SinI and SinR function differently in biofilm formation, rhizosphere colonization, and biocontrol efficacy between Bacillus velezensis and B. subtilis.

Numerous Bacillus species, in particular B. subtilis and B. velezensis, are usually used as effective biocontrol agents against plant diseases, leveraging their ability to form biofilms for robust colonization of the rhizosphere. In B. subtilis, SinI positively influences biofilm formation, rhizosphere colonization, and biocontrol efficacy, whereas SinR has a negative impact. To boost the biocontrol efficacy of B. velezensis R9 against tobacco bacterial wilt, we engineered the deletion of sinI and sinR genes in this strain, respectively. Contrary to expectations, deleting sinR impaired biofilm formation, rhizosphere colonization, plant resistance induction, and bacterial wilt control.

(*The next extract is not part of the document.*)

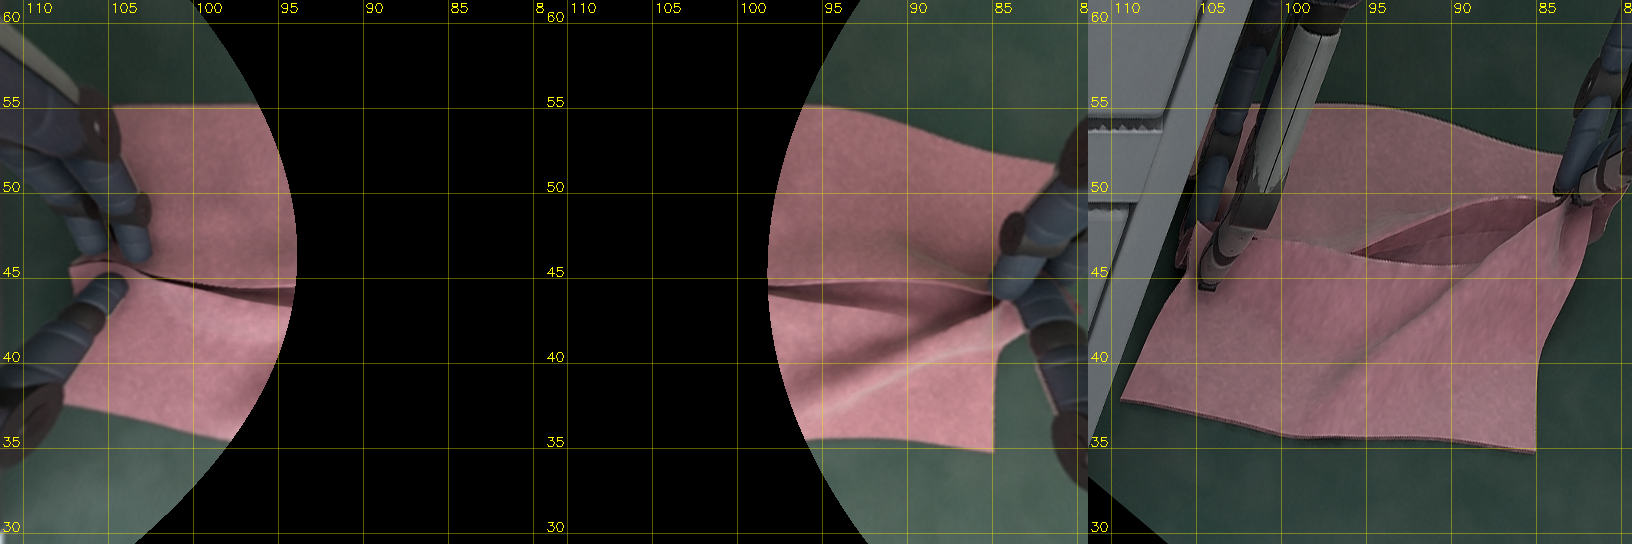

Conversely, the R9ΔsinI strain showed notably enhanced biofilm, colonization, and biocontrol efficacy relative to both R9 and R9ΔsinR strains. Complementing R9ΔsinI with sinI and R9ΔsinR with sinR confirmed that SinI negatively and SinR positively regulate biofilm formation in R9, regardless of originating from B. velezensis or B. subtilis. By contrast, sinI knockout in B. subtilis M6 caused a marked decline in biofilm formation but could be partially reversed by complementary expression of sinI whether it was from B. subtilis or B. velezensis. Conversely, sinR knockout in M6 sharply decreased biofilm formation. In summary, SinI negatively and SinR positively regulate biofilm formation in B. velezensis, contrasting with their roles in B. subtilis. Consequently, deleting sinI, not sinR, in B. velezensis enhances biofilm formation, promoting root colonization, plant resistance, and disease control.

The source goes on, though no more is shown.